Baptist Child & Family Services staff cared for women and children from the Fundamentalist Latter-Day Saints ranch for three weeks in San Angelo. (BCFS Photos)

By court order, 462 children removed from the FLDS compound near Eldorado are being moved to children’s homes all across the state.

Baptist Children’s Home is a division of Baptist Child & Family Services, a BGCT-affiliated agency based in San Antonio.

BCFS Health and Human Services, another division of BCFS that provides emergency management and incident management, has been in charge of the San Angelo unified command of state and local government, as well as other nonprofit responding organizations since April 5. At the peak, more than 1,000 responders were involved in the San Angelo operation.

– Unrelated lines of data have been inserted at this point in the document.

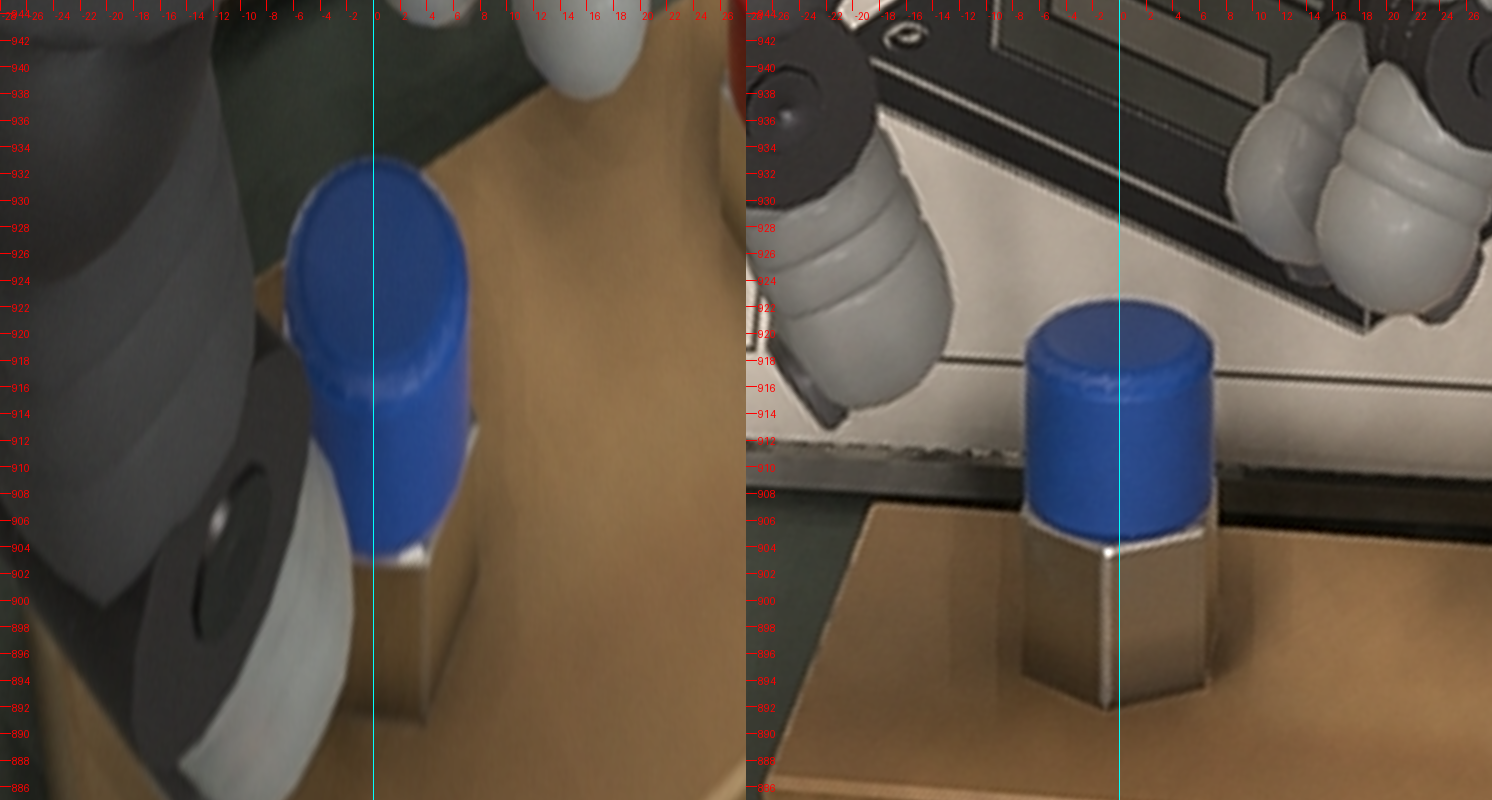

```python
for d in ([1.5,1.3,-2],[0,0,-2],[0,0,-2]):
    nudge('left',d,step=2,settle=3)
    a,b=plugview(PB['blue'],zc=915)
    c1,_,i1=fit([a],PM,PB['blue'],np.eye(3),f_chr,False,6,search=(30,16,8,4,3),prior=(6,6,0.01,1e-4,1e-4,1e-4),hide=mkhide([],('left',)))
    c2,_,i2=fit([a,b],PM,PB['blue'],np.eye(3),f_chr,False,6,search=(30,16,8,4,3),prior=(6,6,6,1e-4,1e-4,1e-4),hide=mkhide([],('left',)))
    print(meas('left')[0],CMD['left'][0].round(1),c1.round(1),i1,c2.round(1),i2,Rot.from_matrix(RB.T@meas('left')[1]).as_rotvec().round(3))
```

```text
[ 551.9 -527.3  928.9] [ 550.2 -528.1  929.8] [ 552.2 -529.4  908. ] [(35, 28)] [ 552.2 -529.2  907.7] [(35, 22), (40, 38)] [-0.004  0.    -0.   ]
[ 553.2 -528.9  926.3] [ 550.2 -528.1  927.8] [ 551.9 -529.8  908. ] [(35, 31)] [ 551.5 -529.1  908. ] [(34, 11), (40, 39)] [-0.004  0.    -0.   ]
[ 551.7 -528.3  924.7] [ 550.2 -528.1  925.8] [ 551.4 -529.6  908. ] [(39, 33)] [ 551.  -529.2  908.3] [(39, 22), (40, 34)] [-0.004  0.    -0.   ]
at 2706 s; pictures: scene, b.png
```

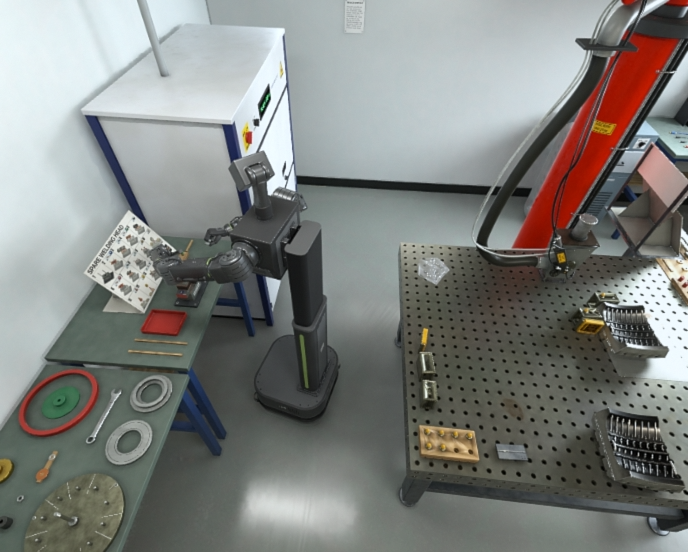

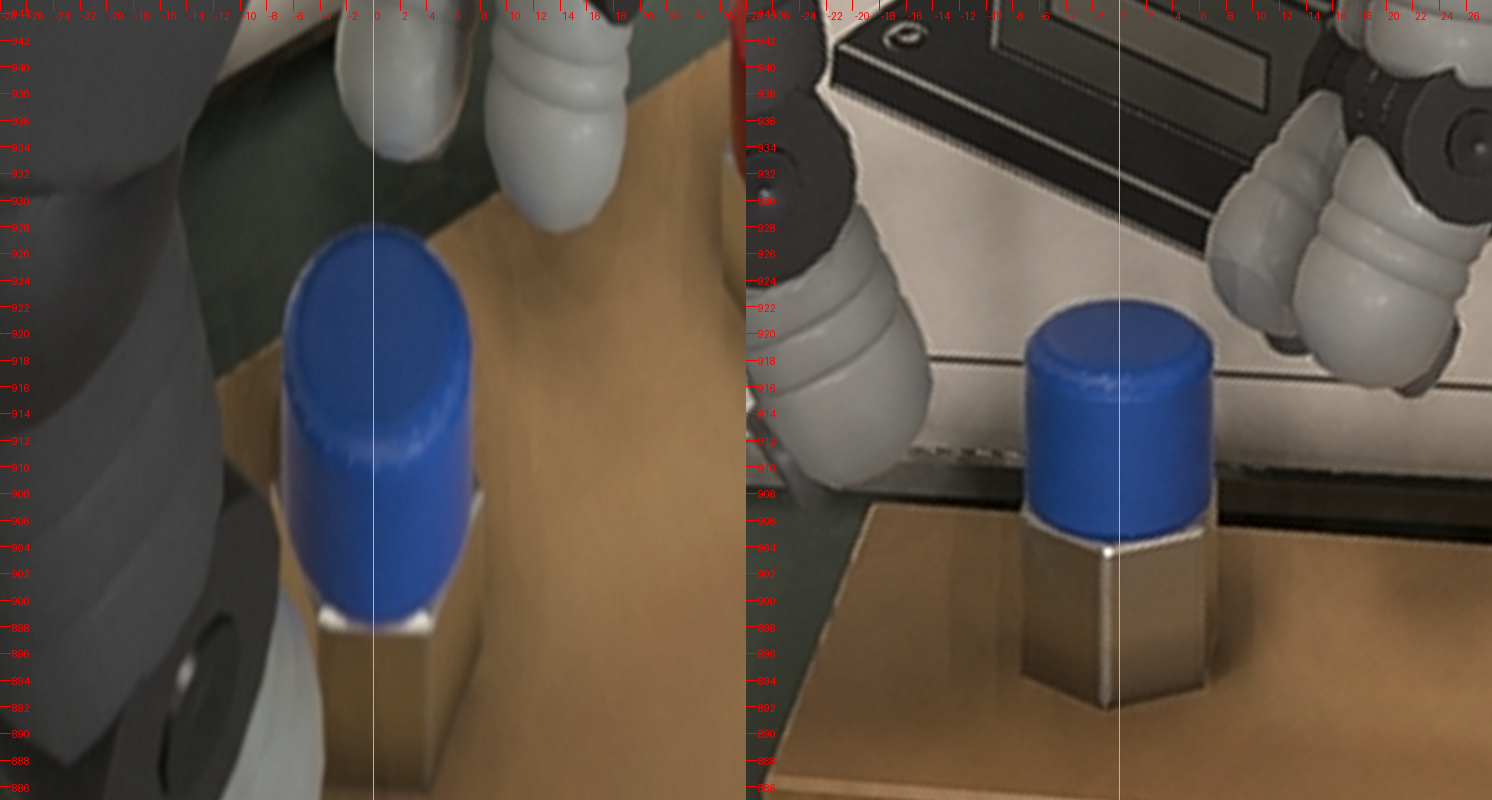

“The children are being treated with the utmost consideration, care and respect like all people we care for and we will continue to protect their privacy,” BCFS President Kevin Dinnin said. “Special attention is being paid to ensuring their special dietary and religious needs are honored and met. The children’s education needs are also being met.”

The San Angelo shelters kept more than 50 BCFS incident management team members and more than $1 million of BCFS assets in San Angelo three weeks, including two mobile medical units and the mobile feeding unit supported by Texas Baptist Men.

The transfer of children was expected to be completed April 25. More than 1,000 people from numerous state and nonprofit organizations were slated to participate in a critical stress management process as part of the demobilization plan.

“Though there are significant differences, there is a common denominator between what we are doing in this situation and what we did for Hurricane Katrina evacuees and victims of the Sri Lanka tsunami and what we’re doing to help fight the international sex trafficking in Moldova,” Dinnin said. “We didn’t create the situation but are working to meet the needs of those affected.”